しかし、だ。嵐田や平島たちがいない以上、俺とウリエルだけで牧場を捕まえることができるのかというと微妙だ。前回みたいに何か武器を所持しているかもしれない。それに武器を持っていないとしても、あちらが本気で逃げれば追いつくことも難しいだろう。
だからこそ。他の手段を取るべきだ。
俺は遠ざかる牧場の背中を見つめながら言った。
「神力を使えばいい」
「神力だと?」
俺は後ろを振り返り、賽銭箱の隣に立ったままの霧江さんに声をかける。
「霧江さん。今、神力の封印は解かれてる。神力に願い事をして牧場の神力に関する記憶やらを消させてください」
我ながら妥当な判断だと思った。そして霧江さんもそのことを承諾してくれるはずだとも。しかし、俺の予想に反し霧江さんは俺をどこか憂いの目で見つめ返すだけだった。そして、ゆっくりと霧江さんは首を横に振った。
「き、霧江さん?」
「ダメよ、愁ちゃん。それはできないの」
「な、なんで?」
驚きを隠せない俺の横でウリエルがつぶやいた。
「契約か」
「契約?」
霧江さんがうなづく。
「そうなの。この霧島神社の神主である以上、私は神力のために行動しなくちゃいけない。言い換えれば、神力の信頼に背くような行動ができないってこと。もし愁ちゃんやウリエルちゃんが私の目の前で神力を利用しようとすれば、私はそれを止めなきゃいけない。もちろん見ないふりだとか、気づかないふりとかもだめね」
「契約を破った場合は?」
俺は恐る恐る尋ねてみる。
「うーん、今まで破ったっていう人がいないからわかんないかなぁ。でも、多分契約を無理やり破るということはできないんだと思う。私がいくら逆の意志を持ってても、神力が私に命令して、その命令通りに動いちゃうじゃないかな」
神力による命令。
俺はウリエルと初めて出会ったとき、すなわち中学生時代の願い事が実現した一か月前の出来事を思い出す。

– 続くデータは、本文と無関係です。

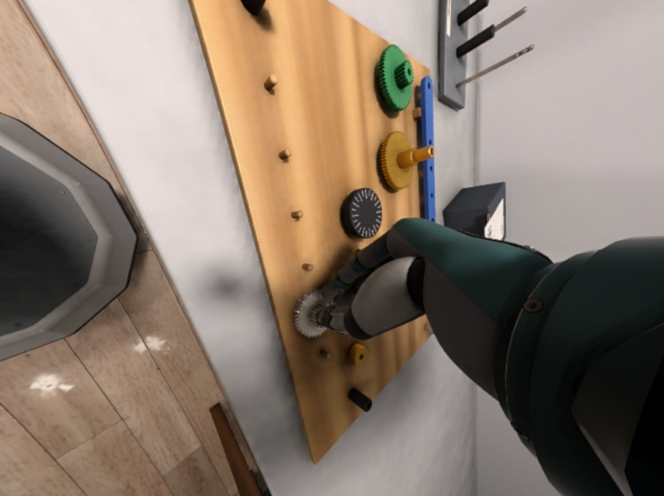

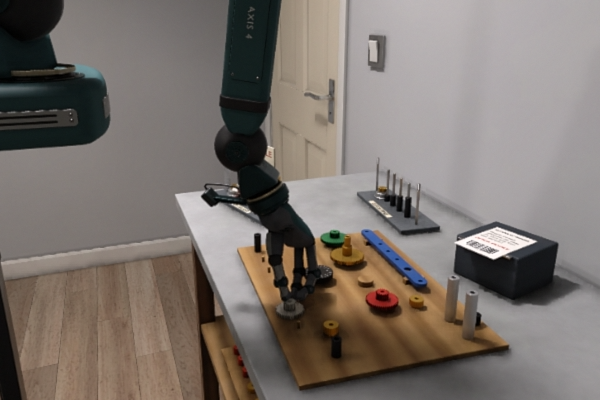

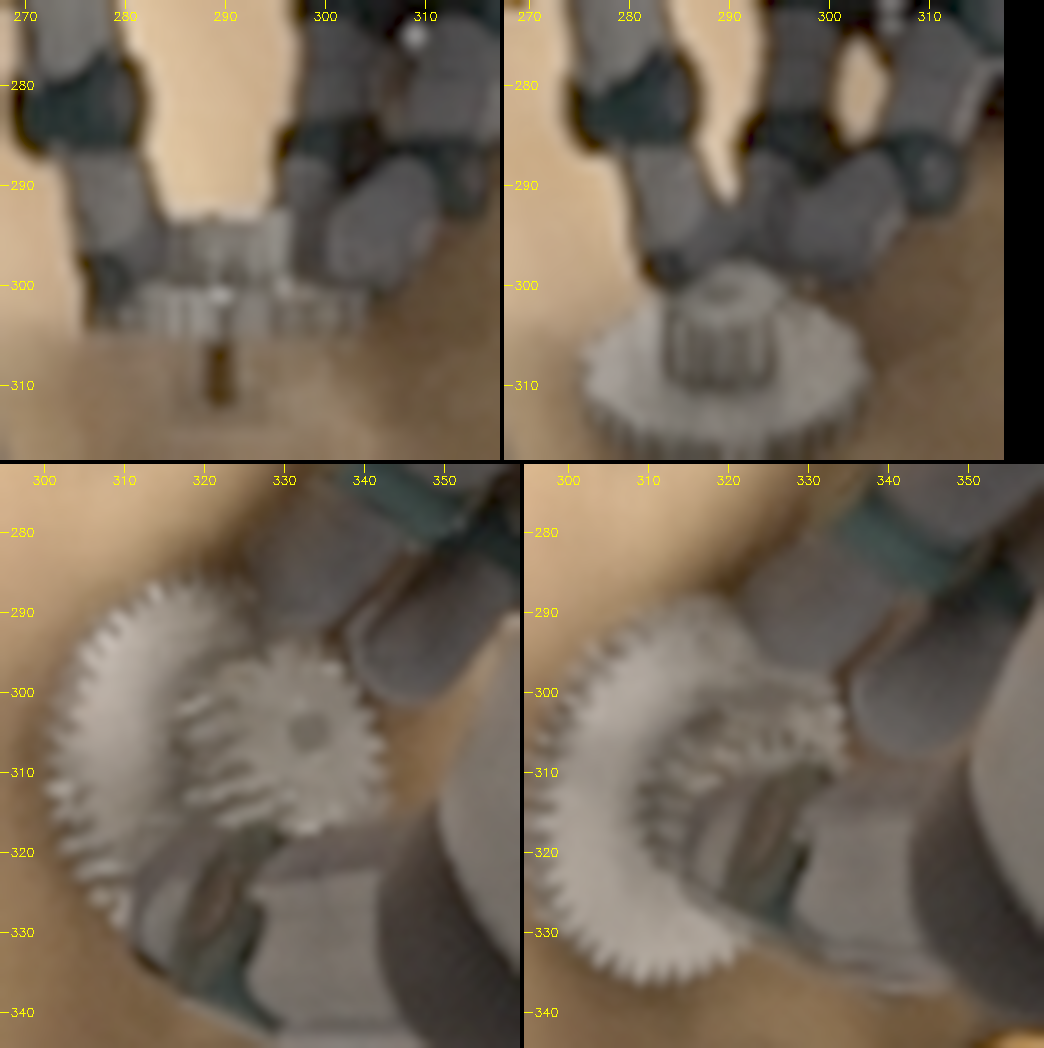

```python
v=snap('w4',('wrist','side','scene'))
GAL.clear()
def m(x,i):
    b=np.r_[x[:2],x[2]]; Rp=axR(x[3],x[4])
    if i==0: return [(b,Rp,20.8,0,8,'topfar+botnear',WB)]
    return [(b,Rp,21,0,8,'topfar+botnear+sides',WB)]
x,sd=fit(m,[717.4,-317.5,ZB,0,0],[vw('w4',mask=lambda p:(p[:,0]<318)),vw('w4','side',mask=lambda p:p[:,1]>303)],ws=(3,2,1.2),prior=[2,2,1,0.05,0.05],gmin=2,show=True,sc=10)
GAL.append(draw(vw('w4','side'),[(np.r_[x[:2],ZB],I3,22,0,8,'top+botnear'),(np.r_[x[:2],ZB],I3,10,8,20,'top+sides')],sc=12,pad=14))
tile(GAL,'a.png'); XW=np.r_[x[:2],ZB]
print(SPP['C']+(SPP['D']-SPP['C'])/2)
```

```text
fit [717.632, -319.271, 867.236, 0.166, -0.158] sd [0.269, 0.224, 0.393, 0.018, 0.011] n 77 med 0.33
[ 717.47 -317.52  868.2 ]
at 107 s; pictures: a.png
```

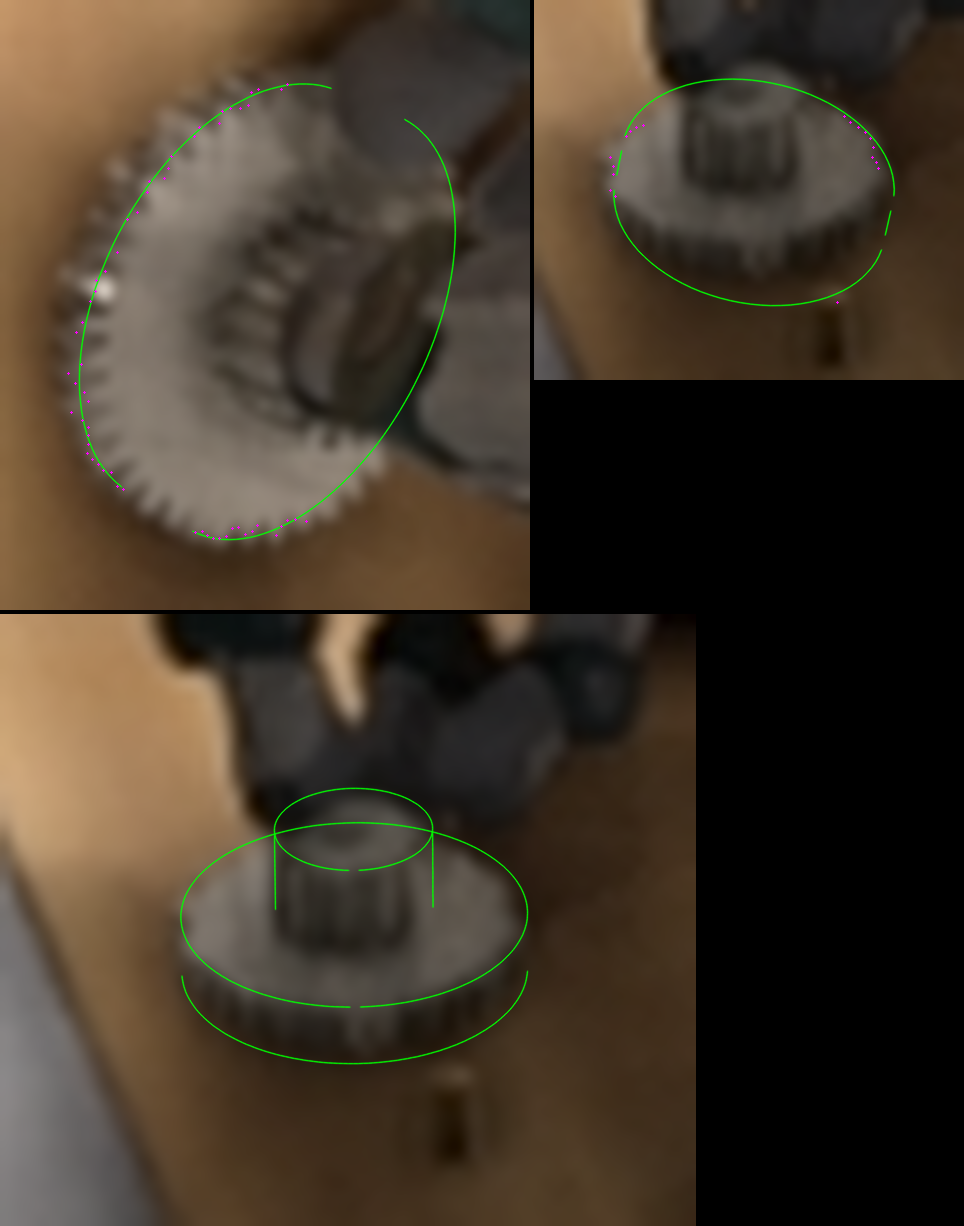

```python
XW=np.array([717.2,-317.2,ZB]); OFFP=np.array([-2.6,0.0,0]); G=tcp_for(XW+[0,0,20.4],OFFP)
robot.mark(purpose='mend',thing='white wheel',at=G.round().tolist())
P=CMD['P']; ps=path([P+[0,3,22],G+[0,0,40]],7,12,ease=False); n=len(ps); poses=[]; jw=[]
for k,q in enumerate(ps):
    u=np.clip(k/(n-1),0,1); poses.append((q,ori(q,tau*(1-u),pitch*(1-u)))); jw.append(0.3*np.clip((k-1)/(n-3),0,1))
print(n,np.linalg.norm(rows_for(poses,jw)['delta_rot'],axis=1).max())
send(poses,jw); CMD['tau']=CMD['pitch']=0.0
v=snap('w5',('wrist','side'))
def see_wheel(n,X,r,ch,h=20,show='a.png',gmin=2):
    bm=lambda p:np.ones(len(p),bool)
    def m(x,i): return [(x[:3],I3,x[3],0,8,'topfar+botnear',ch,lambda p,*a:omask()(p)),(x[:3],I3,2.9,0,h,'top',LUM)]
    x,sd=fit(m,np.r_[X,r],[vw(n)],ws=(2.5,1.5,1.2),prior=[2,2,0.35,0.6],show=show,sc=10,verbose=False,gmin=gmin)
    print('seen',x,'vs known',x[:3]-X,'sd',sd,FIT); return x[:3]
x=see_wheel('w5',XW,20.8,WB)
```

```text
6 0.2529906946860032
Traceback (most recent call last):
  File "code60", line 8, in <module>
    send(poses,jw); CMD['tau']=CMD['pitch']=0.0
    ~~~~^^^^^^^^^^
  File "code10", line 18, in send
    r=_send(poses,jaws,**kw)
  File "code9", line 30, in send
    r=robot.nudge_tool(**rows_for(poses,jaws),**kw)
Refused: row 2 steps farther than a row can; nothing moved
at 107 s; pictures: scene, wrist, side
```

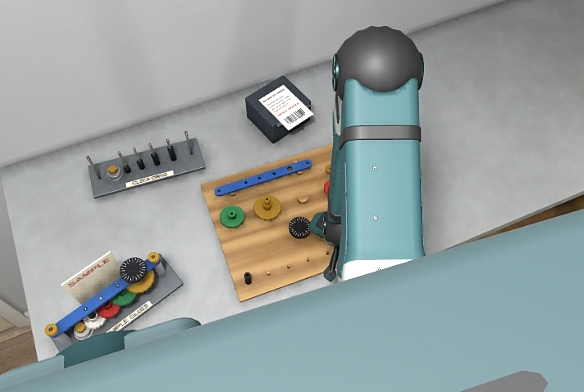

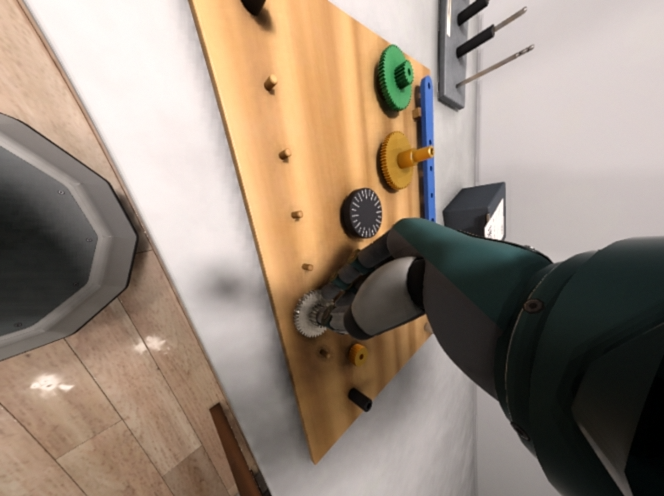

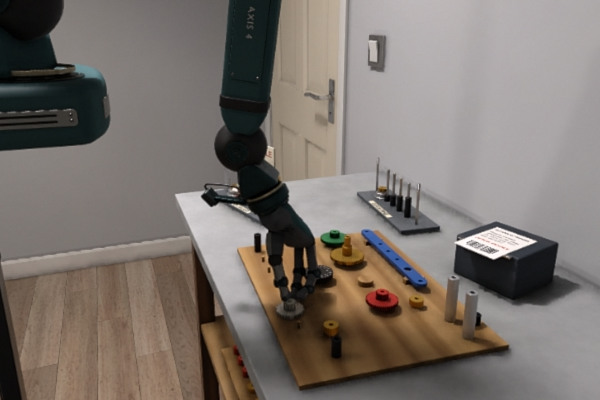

嵐田と赤川がこちらに近づいてきたとき、俺は決して二人から逃げようなんて考えていなかった。しかし、二人があと少しというところまで来た時、突然俺の頭の中に「逃げろ!!」という声が鳴り響いて俺は走り出した。そして、それに続いて嵐田たちも追いかける理由なんてないにもかかわらず俺たちを追いかけ始めた。あれらはすべて神力による命令だったのかもしれない。
「そうだとすると……。契約とは名ばかりで、霧江さんは神力の操り人形だということになるのではないか?」
しかし、ウリエルの言葉を霧江さんは否定した。
「そこは安心して。神力が私に命令を下すのは、私が契約にわざと背いたときだけなの。つまり、信義に反しなければ大丈夫っていうこと。例えば、誰かが私の全く関与しないところで神力を利用しようとしてても、それに関して私には何の落ち度もないから神力が無理やり命令を下すことはない。実際に愁ちゃんが神力を使った時だって私は全然気づかなかったしね」
霧江さんは両手を合わせ謝罪のポーズを取りつつ、舌をペロッと出した。